| Editor: Tri Adi
Menutup pekan ini, rupiah bisa sedikit lega. Sempat melorot mendekati Rp 13.600 per dollar AS di awal pekan, Jumat (6/10) rupiah menguat di kisaran Rp 13.500 per dollar AS. Namun, sebuah peringatan telah datang dari World Bank. Dalam laporannya, Rabu (4/10), Bank Dunia menyebutkan Indonesia - dan bersama Malaysia, Thailand dan Filipina - menghadapi risiko kurs yang lebih tinggi dibandingkan negara lain di Asia Tenggara dan Pasifik.
Ada sejumlah faktor yang menjadi penyebab. Di antaranya, besarnya utang luar negeri, defisit anggaran, dan memanasnya geopolitik.
Menurut data Statistik Utang Luar Negeri Indonesia, posisi utang swasta (bank dan nonbank) per Juli 2017 mencapai US$ 165,513 miliar. Jika ditambah utang pemerintah dan bank sentral, jumlahnya US$ 339,853 miliar. Besarnya utang luar negeri ini membuat kebutuhan dollar atau valuta asing menjadi sangat besar untuk membayar pokok dan bunga. Untuk kurun Agustus-Desember 2017, pemerintah harus membayar pokok dan bunga US$ 4,415 miliar (sekitar Rp 60 triliun). Ini belum termasuk kebutuhan dollar untuk membayar utang swasta.
Defisit anggaran yang terus menganga bahkan kian lebar, membuat kebutuhan utang luar negeri terus muncul, dan melestarikannya sebagai tekanan 'abadi' terhadap rupiah.
Di sisi lain, dana panas yang mengejar laba di pasar keuangan Indonesia juga besar. Benar, belakangan asing melakukan aksi jual saham di Bursa Efek Indonesia (BEI). Dalam sebulan terakhir, asing melakukan jual bersih Rp 11,21 triliun, dan dalam 3 bulan, net sell asing sudah mencapai Rp 31,36%.
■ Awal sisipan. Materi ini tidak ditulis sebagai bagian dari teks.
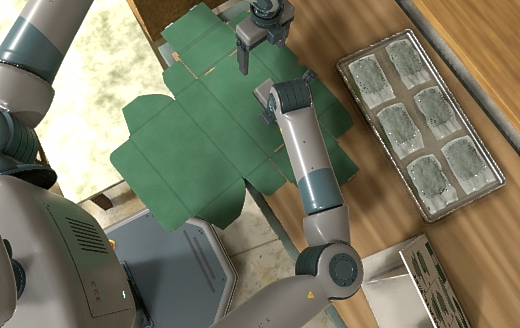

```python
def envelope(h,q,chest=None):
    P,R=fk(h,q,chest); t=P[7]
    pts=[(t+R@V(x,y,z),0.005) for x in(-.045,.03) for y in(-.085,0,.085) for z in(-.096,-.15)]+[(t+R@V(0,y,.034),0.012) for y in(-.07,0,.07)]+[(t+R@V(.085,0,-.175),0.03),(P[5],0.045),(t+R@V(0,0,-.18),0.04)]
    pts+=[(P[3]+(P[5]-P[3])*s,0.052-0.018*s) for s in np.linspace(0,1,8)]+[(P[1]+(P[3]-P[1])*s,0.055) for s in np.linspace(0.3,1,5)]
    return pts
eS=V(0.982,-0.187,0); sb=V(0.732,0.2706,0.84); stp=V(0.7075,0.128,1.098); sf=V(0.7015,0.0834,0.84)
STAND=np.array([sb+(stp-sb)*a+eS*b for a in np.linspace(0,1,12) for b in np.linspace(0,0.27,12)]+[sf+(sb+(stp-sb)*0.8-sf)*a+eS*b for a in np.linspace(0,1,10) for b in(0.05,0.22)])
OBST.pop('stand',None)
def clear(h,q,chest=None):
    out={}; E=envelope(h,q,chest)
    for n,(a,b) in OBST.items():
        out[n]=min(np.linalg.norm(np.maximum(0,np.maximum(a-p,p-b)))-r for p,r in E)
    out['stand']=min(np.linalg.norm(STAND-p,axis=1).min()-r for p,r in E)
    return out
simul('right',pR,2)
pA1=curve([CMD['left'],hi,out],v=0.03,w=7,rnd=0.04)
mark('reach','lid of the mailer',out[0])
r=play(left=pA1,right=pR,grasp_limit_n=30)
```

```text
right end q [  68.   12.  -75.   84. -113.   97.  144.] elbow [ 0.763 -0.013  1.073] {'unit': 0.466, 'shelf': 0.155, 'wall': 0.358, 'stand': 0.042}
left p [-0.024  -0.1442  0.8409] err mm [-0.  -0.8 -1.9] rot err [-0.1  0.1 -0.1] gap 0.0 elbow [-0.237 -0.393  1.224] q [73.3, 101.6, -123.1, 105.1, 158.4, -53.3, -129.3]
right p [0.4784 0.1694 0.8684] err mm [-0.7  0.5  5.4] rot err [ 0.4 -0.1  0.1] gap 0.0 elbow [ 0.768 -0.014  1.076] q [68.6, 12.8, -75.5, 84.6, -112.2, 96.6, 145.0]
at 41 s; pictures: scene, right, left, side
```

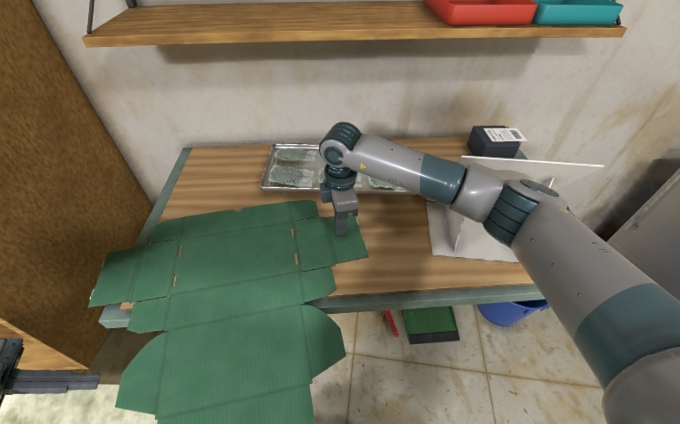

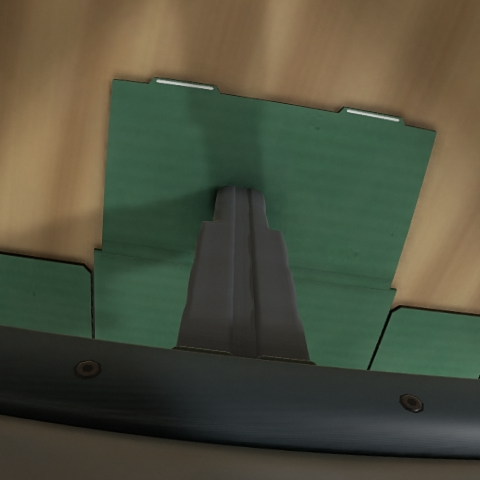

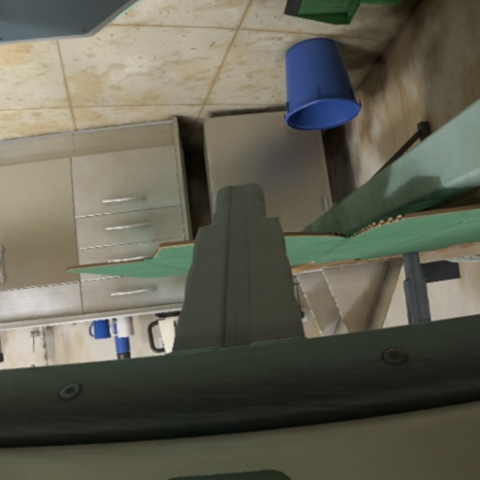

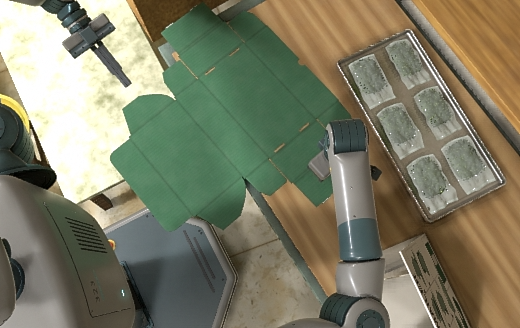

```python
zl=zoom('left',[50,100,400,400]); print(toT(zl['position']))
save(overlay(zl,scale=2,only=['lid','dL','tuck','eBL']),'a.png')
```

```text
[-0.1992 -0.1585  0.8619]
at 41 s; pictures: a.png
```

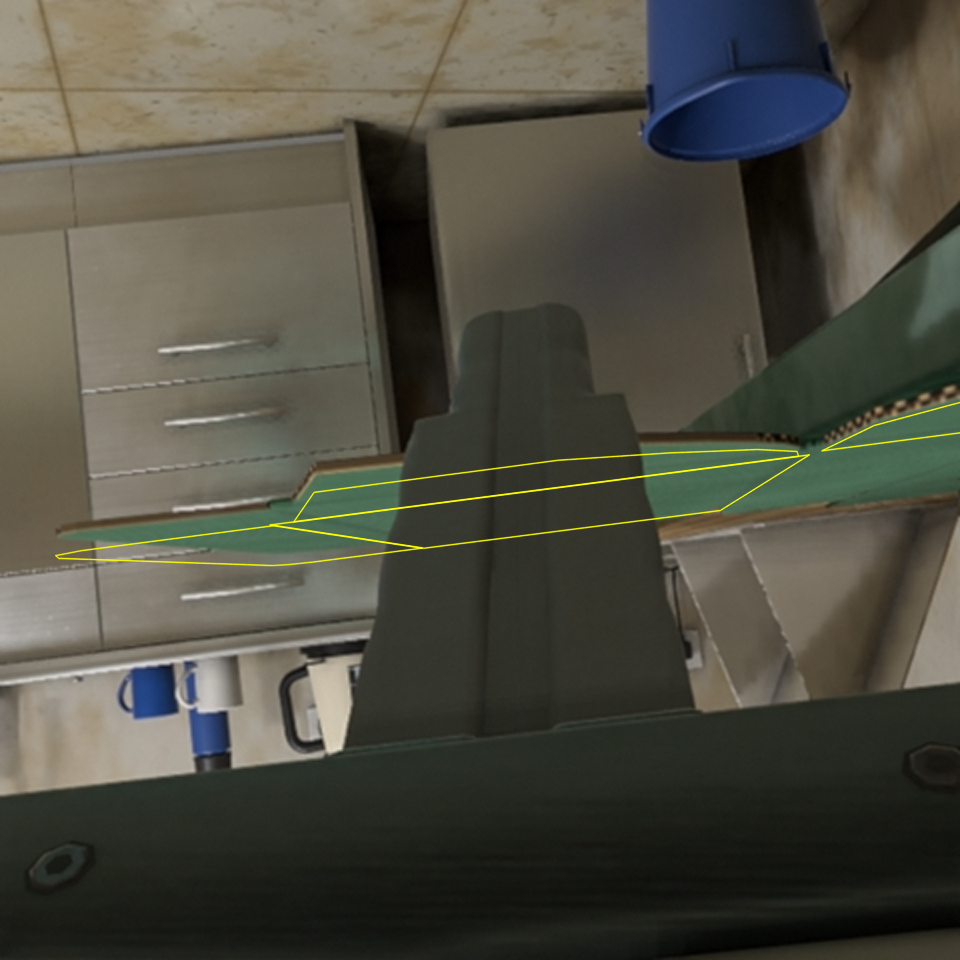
Namun dana asing tidak benar-benar keluar dari Indonesia. Buktinya kepemilikan asing di surat berharga negara (SBN) akhir September lalu sudah Rp 826,27 triliun, naik Rp 50,7 triliun dibanding posisi akhir Agustus. Sejak awal tahun, kepemilikan asing di SBN telah naik Rp 140,765 triliun, jauh melebihi jumlah net sell asing di saham.
Dana panas di pasar keuangan ini bisa dengan cepat keluar. Pemicunya banyak. Misal, pasar menanti besaran penurunan bunga AS. Jika suku bunga AS naik banyak, sementara suku bunga acuan Indonesia turun, bukan tak mungkin dana asing itu akan minggat. Belum lagi ancaman politik dalam negeri yang kian panas seiring dekatnya tahun politik 2018.
Kemampuan pemerintah dan otoritas moneter meredam berbagai gejolak, sekaligus menelurkan kebijakan yang efektif, kini memasuki tantangan berat.